The study of 1,300 investors found that only 37 per cent of them globally give their platforms top scores for the digital experience.
Generally, advisory and self-directed clients are not happy with the digital experience they receive on platforms, and the vast majority say they would be able to analyse investments better with real-time data, according to a new study from Refinitiv.
The market data and information provider polled 1,300 self-directed and advised mass affluent investors in Australia, Canada, China, Hong Kong, Japan, Singapore, Switzerland, the UK and the US. The findings come from a study called The Gold Standard: The Race for Digital Differentiation.
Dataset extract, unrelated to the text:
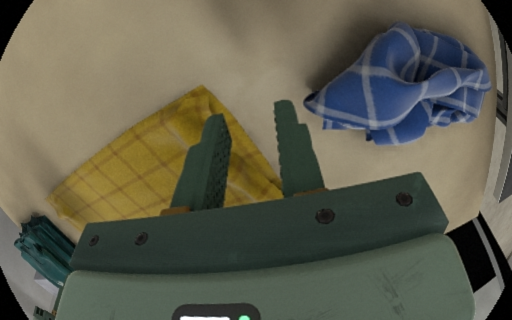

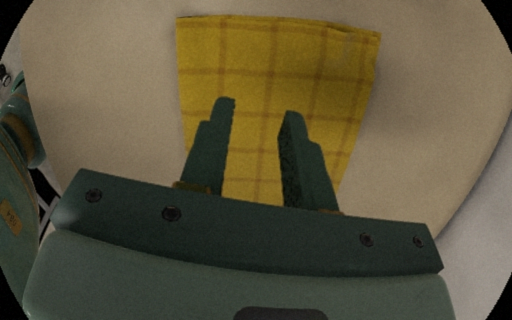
The report is the second in a two-part series examining how investors’ trading activities, data needs and digital expectations have changed and continue to evolve.
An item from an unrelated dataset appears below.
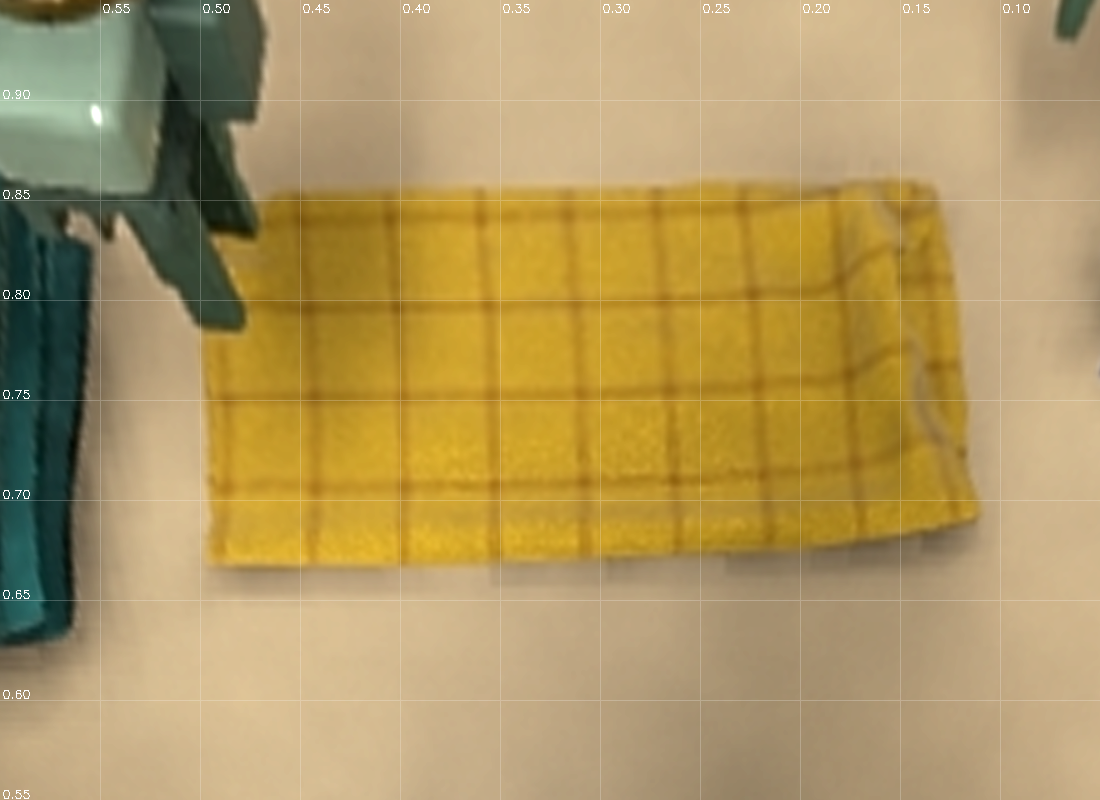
Only 37 per cent of investors globally give their platforms top scores for the digital experience; some 20 per cent of advisory clients will consider switching providers compared with 11 per cent of self-directed investors; some 43 per cent of investors use mobile applications to access their investments and 72 per cent of investors say better integration of news updates is a key area for improvement by platforms.
The study also found that 80 per cent of investors say real-time data would enhance their analysis and 20 per cent of investors are not receiving alerts which they would find helpful.
This kind of research is an example of how big technology firms argue that the industry must continue to raise its game for mass-affluent, high net worth and ultra-HNW clients, particularly as conventional business models are being challenged by fintechs. At the same time, the global pandemic has forced firms to deliver higher-value digital content, such as two-way video and interactive data sharing.
“The consequences of COVID-19 have emphasised just how vital it is to have a robust, customer-centric digital experience enriched with deep insights and analytics. Rather than settling for digital transformation progress in 2020, platforms need to set their sights higher and deliver a digital experience that meets and exceeds expectations,” Charles Smith, head of digital solutions, wealth, at Refinitiv, said.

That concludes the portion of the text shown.